RoadworkUK is the online persona of Gianni Hirsch, a tall, awkward gentleman with a home office full of gently decomposing paper and a garage full of worthless scrap metal. He lives in the village of Moistly, which is a safe distance from London and is surrounded by enough water and scenery to be interesting. In another life, he has designed, sold, worked on and written about cars in exchange for small quantities of money.

0 Comments

  1. I think this is the first time in my life that Honda was putting something new out that I wanted.

    1. Really, even the S2000 didn’t rustle your jimmies a little? I mean, motorcycle powerbands aren’t for everyone, but damn that car is an incredible ride.

      1. I was anti roadster in my youth and young manhood. I don’t have hangups anymore but that doesn’t mean I have money to get one. I’d probably get an ecotec sky anyway though.

        1. Do it! I’ve had my 2.4 for three months now and it’s one of the best decisions I ever made. It’s not fast, but the handling is precise and surprisingly oversteery, it has almost shockingly comfortable seats, and it still looks great (even with the top up, wierdly).

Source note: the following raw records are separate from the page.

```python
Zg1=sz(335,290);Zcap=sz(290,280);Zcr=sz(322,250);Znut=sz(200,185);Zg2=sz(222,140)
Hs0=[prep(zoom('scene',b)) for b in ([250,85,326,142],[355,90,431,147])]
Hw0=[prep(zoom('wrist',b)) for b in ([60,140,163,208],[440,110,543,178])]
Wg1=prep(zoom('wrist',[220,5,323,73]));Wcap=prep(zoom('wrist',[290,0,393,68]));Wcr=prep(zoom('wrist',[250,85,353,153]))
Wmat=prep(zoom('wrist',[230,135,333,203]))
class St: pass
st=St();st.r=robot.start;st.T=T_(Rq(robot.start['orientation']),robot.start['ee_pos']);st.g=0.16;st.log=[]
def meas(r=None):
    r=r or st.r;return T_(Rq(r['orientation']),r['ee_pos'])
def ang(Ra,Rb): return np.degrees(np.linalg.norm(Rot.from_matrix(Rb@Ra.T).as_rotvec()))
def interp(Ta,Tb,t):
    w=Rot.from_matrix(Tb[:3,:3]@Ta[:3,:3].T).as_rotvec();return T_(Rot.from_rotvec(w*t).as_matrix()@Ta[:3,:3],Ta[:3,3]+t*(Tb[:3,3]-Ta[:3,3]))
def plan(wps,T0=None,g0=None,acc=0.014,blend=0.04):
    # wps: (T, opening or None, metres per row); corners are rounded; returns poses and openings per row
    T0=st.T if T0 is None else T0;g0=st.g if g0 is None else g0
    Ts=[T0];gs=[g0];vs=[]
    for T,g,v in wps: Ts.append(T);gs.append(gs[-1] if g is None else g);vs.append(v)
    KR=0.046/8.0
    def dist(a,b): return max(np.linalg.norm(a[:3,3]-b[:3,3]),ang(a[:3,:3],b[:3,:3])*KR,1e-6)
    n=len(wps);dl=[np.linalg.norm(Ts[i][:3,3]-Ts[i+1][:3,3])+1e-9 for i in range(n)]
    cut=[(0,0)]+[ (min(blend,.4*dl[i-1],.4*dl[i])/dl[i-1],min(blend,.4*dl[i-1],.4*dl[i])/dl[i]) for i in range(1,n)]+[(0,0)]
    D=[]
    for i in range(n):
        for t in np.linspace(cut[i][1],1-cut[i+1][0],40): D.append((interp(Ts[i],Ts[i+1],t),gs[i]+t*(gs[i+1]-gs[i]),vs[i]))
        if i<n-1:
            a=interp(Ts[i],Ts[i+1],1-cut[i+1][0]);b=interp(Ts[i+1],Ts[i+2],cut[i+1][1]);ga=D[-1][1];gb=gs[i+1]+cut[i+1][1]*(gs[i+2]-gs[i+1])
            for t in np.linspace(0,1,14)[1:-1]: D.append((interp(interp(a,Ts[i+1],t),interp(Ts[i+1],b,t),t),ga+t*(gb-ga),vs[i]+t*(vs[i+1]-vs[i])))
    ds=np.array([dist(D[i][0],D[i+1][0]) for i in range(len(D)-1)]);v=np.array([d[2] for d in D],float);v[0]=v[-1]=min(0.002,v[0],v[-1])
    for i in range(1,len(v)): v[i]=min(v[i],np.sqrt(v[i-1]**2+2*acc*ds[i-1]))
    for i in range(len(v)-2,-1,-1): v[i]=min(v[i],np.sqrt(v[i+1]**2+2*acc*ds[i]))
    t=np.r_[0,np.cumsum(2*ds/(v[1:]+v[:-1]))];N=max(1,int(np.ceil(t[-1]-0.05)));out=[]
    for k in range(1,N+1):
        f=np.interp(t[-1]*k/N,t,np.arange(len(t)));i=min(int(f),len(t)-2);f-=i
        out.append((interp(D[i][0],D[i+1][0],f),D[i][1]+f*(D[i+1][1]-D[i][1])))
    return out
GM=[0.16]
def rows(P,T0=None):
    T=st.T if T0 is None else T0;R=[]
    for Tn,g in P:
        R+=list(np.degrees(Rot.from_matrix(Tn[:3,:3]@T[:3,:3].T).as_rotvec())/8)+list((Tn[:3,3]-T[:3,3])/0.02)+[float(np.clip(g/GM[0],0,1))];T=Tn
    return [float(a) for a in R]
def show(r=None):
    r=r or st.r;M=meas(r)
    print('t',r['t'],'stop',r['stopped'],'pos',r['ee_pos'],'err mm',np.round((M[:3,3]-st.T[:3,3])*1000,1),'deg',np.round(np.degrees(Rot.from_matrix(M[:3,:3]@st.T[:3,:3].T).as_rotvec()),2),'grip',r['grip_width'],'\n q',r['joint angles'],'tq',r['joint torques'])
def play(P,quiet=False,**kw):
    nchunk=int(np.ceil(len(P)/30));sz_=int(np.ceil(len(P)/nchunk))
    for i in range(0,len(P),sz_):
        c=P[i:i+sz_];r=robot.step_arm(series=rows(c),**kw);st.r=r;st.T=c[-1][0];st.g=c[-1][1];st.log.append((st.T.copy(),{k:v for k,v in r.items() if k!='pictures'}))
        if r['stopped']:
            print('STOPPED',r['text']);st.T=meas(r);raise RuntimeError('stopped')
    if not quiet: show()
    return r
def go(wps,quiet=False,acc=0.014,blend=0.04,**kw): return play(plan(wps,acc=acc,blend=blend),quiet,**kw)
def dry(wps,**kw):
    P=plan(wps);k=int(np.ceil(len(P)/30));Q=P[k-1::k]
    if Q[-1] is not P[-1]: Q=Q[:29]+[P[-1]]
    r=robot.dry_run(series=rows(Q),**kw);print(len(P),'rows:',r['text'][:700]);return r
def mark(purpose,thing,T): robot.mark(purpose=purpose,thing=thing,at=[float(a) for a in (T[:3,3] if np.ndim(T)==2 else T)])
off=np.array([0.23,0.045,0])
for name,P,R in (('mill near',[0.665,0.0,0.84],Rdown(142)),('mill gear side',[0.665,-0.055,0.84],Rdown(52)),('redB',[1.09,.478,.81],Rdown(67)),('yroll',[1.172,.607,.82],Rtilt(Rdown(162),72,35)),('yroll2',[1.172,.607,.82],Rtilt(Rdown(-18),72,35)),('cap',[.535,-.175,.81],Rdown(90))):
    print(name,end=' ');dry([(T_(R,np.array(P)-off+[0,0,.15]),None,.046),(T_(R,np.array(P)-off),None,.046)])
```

    2. Didn’t the last Integra and RSX tickle you a little? You were born after 1998, yes?

      1. Nope, by the time they were in my price range they were all beat senseless too.
        Also, Honda and Acura are respected as sperate brands in the US, other wise all years of the NSX would have applied. Apparently I had one MY of the CRX in my lifetime, so that should be the other.

  2. 40mm gear to gear.
    40. mm.
    Forty millimeters.
    ~1.6 inches.
    No matter how many times I run it through my brain, I can’t fathom such a tight gate. Astounding.
    While the TypeR will undoubtedly be rare even when it does come stateside, I cannot wait for a slightly-detuned version of its engine to start gracing the engine bays of Honda’s run-of-the-mill lineup.
    Then begins the next chapter of the Honda enthusiast community’s neverending engine swap party. What will we see first? A normal or Si Civic with the 2.0 turbo swapped from a trashed Accord, or the TypeR?

  3. Finally, a reason for keeping all my car magazines from the 90’s; I can now troll Honda fan boards by scanning old VTEC ads that made fun of turbochargers.

    1. But they still have VTEC… they’ve just added a turbocharger to it.
      Anyway, variable timing/lift/etc isn’t unique at all anymore. Almost all modern engines employ it in some fashion. Honda’s VTEC just gets the brunt of the abuse because it was among the first to bring it to the masses.

      1. Right, but they sold turbos as the archaic tools of the devil. I’m not chuckling at the demise of VTEC, but rather the adoption of a technology that Honda previously vehemently rejected.

        1. Righto.
          Well, they rejected it in marketing, perhaps. They have dabbled in turbos over the years. Kei cars. Acura RDX. CX500. Aquatrax.
          I’m inclined to believe they were just biding their time while turbo technology advanced.
          I say all of these things as a shameless Honda fanboy and apologist, btw.

  4. Hmm… If my wife chides me about our 500 Abarth not looking “age appropriate”, I’m betting this is right out. However, this past weekend she went for a ride in a friend’s 458, which she absolutely loved. So I’m going to tell her that if a Ferrari is age appropriate, then any other Fiat must be too. Going just a bit further, this is a Honda with 4 doors. Old people buy cars with 4 doors. So therefore, this practical 4 door Civic is a conservative, age appropriate commuter for this middle aged guy.
    Think she’ll buy it?

  5. Designwise- it’s nuts, even more than the STI hatch.
    I can’t get around it looking like a 4 wheel crotchrocket.